Dieses Wassergefäß (Kalpis) verfügt über zwei seitlich unterhalb der Schulter angebrachte Tragehenkel sowie einen weiteren Henkel auf der Rückseite des Halses, der das Ausgießen ermöglicht.
Die Gefäßlippe ist mit einem Eierstabdekor versehen, den Hals verziert ein umlaufender Blattkranz.
Das Bauchbild auf der Vorderseite zeigt die Verfolgung des schönen Jünglings Tithonos durch Eos, die Göttin der Morgenröte. Tithonos eilt, in einen langen Mantel gehüllt, nach links, um sich dem Werben der Eos zu entziehen. Die geflügelte Göttin verfolgt ihn und drückt ihr sichtliches Verlangen durch ihre ausgestreckte Hand aus. Als untere Begrenzung der Szene dient ein Mäanderband, das durch einzelne Platten mit Kreuzen aufgelockert wird.
Dem Mythos zufolge verliebt sich Eos in den attraktiven jungen Mann, einen Bruder des trojanischen Königs Priamos. Der Prinz verweigert sich zunächst der Göttin, so dass diese ihn entführt. Alsbald aber werden sie ein Paar. Da Tithonos ein Sterblicher ist, erfleht Eos für ihn von Zeus ewiges Leben. Der Göttervater erfüllt diesen Wunsch, Eos vergisst jedoch tragischerweise, auch um ewige Jugend für Tithonos zu bitten. Dieser schrumpft daraufhin mit fortschreitendem Alter, bis er letztendlich die Gestalt einer Zikade annimmt.
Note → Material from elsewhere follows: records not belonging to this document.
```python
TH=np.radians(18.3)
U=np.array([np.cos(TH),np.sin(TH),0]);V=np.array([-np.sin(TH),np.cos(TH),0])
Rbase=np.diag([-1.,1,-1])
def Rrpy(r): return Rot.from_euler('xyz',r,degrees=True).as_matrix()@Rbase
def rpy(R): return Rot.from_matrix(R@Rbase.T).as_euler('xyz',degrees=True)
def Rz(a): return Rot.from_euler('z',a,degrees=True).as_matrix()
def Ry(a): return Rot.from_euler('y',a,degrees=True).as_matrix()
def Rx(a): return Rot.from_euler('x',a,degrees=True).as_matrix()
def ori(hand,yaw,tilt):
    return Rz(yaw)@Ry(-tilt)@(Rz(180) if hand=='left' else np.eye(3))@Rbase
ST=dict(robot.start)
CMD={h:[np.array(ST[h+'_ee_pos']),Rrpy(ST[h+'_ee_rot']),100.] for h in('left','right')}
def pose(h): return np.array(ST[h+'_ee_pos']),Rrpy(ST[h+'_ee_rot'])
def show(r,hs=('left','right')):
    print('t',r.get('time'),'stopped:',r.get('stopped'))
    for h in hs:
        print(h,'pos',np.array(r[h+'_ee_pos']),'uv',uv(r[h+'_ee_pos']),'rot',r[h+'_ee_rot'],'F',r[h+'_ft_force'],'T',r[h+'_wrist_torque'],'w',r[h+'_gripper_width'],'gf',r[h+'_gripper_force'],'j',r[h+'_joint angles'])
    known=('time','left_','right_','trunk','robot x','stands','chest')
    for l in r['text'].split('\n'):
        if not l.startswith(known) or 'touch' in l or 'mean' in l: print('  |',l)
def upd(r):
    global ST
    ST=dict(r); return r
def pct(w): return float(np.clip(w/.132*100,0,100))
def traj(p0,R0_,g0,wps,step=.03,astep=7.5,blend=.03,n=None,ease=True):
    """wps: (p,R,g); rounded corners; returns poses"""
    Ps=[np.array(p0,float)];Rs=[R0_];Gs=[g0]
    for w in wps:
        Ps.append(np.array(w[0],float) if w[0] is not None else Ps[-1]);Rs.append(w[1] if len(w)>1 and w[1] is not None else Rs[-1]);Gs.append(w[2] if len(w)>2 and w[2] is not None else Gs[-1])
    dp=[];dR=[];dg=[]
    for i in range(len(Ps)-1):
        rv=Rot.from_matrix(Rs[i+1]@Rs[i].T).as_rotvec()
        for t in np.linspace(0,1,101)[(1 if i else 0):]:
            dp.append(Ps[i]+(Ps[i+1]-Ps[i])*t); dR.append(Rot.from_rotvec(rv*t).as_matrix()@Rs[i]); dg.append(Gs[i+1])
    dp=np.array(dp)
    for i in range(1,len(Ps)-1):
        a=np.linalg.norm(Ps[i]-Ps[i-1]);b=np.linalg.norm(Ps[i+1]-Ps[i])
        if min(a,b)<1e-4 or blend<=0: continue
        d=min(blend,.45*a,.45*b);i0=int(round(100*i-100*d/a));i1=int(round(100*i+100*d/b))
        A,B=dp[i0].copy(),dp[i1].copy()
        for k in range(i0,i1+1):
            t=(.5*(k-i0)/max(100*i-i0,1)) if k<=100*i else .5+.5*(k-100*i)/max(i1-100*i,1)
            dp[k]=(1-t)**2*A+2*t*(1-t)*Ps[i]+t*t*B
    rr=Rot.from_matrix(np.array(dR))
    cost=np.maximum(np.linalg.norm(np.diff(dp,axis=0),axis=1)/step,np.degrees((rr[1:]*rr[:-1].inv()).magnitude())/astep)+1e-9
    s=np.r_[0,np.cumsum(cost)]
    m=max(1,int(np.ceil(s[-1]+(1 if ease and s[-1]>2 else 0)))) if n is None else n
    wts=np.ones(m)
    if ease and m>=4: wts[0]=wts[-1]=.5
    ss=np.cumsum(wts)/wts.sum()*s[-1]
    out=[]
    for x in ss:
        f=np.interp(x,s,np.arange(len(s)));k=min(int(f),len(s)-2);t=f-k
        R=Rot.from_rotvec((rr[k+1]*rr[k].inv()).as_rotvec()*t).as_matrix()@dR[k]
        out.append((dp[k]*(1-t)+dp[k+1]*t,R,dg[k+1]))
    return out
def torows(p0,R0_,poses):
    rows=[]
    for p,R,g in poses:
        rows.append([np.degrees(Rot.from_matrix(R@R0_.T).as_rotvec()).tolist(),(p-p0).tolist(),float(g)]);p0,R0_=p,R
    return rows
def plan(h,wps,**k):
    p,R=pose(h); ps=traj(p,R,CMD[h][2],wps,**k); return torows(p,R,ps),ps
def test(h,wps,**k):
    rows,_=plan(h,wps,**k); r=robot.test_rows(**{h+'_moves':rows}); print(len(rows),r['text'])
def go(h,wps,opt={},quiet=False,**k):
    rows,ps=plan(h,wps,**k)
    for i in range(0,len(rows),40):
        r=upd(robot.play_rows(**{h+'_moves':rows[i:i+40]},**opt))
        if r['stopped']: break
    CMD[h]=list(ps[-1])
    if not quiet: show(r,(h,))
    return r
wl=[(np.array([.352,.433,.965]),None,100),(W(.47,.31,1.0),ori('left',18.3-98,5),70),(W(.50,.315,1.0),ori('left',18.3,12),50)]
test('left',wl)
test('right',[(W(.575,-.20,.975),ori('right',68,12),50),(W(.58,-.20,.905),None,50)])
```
Der Mythos von Eos und Tithonos versinnbildlicht den verzweifelten Wunsch des Menschen nach Unsterblichkeit und ewiger Jugend, führt aber auch die unentrinnbare Vergänglichkeit vor Augen. Somit verwundert es nicht, dass Darstellungen dieses Mythos im Grabkontext zu finden sind. Auch das vorliegende Gefäß war mit Sicherheit als Grabbeigabe vorgesehen, was schon allein aus dem Miniaturformat geschlossen werden kann.